Aviva Investors to gate open-ended RE fund until 2017

The global asset management platform of UK insurer Aviva has become the first of the seven firms which suspended trading on their open-ended retail funds following Brexit to enforce a longer term measure.

Aviva Investors, the asset management business of UK insurer Aviva, has told investors they are likely to be locked into the firm’s £1.6 billion open-ended retail fund for between six months and eight months.

In early July, Aviva Investors became the second company, after Standard Life Investments, to suspend trading in a UK property fund following a rush of redemptions from rattled investors in the wake of the UK’s decision to leave the European Union.

Over the next week, five more firms including Aberdeen Asset Management, M&G Investments, Henderson Global Investors, Columbia Threadneedle and Canada Life, followed suit meaning around 60 percent of the UK commercial property market held in such vehicles was under lock and key.

But after today’s announcement, which came in the form of a note to investors, Aviva Investors is the first of the affected firms to confirm that the decision to gate the fund was not a short-term reactionary measure.

Aberdeen lifted the trading suspension within a week of the gating, but the rest of the affected firms are yet to state how long the measures will remain in place.

In the note sent to clients yesterday, Aviva said its Property Trust fund was likely to continue to stop investors from withdrawing their money until at least the first quarter of next year while its managers attempt to sell commercial properties held by the fund.

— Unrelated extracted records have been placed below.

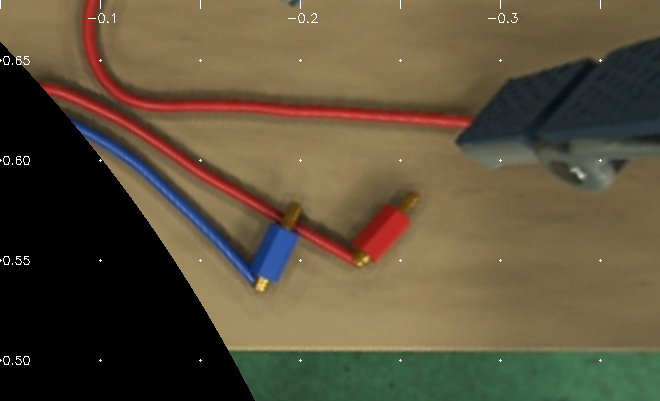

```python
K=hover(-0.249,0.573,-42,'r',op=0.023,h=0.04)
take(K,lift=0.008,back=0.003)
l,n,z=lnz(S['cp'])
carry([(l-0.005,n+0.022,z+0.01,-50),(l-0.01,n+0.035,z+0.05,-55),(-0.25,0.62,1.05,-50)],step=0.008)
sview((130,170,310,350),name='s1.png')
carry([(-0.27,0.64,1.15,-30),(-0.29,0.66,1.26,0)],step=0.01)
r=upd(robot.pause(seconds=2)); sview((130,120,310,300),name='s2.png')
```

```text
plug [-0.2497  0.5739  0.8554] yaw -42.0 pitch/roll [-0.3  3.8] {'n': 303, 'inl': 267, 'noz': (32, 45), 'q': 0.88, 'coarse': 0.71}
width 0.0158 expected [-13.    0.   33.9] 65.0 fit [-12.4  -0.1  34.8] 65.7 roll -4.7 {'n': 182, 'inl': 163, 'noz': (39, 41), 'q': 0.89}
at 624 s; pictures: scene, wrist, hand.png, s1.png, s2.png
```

Aviva said in the statement: “In order to lift the suspension we need to ensure that we can meet any requests to sell, buy, switch or transfer units which have been held by us during the suspension period. We are committed to ensuring the Trust has a sustainable liquidity position before we allow dealing to resume in order to protect the interests of all investors. Property sales may be more difficult to execute in the current environment due to market uncertainty.”

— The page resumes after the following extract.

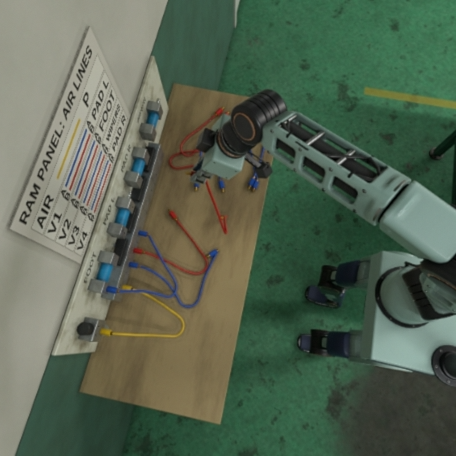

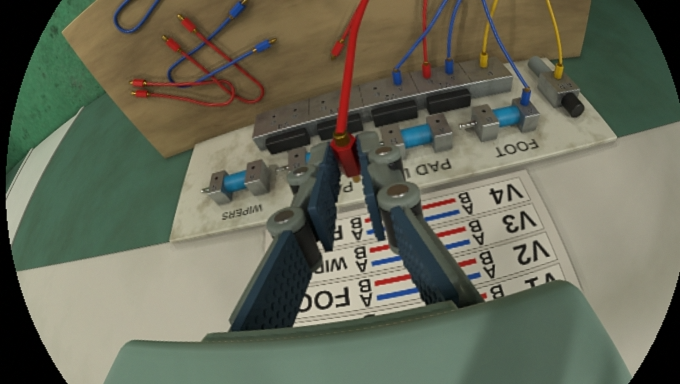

Laith Khalaf, senior analyst at Bristol-based financial services company Hargreaves Lansdown, said the move was a “big blow” to investors in the Aviva fund.

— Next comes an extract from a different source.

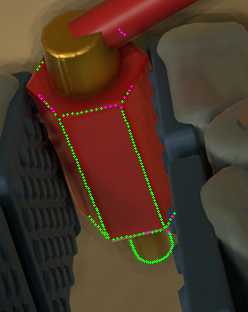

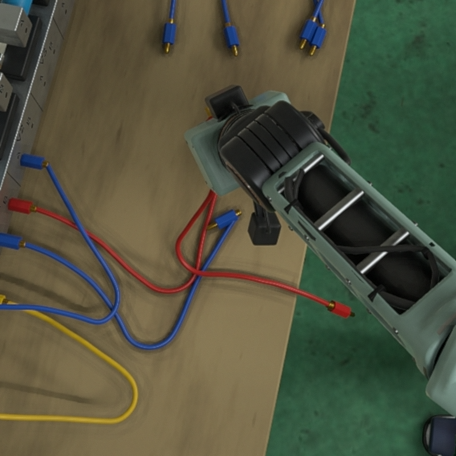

“The investors are basically now being told they won’t be able to get their money out any time in 2016. The wider question is whether this timeframe applies across the rest of the sector, and property fund investors would no doubt welcome similar guidance from other suspended funds as to when they might open again,” he said. “Once again this highlights the problems of investing in an illiquid asset class via an open-ended fund which offers liquidity on a daily basis, until it’s forced to shut up shop. Being unable to trade in your fund for the best part of a year is more than a minor inconvenience,” Khalaf added.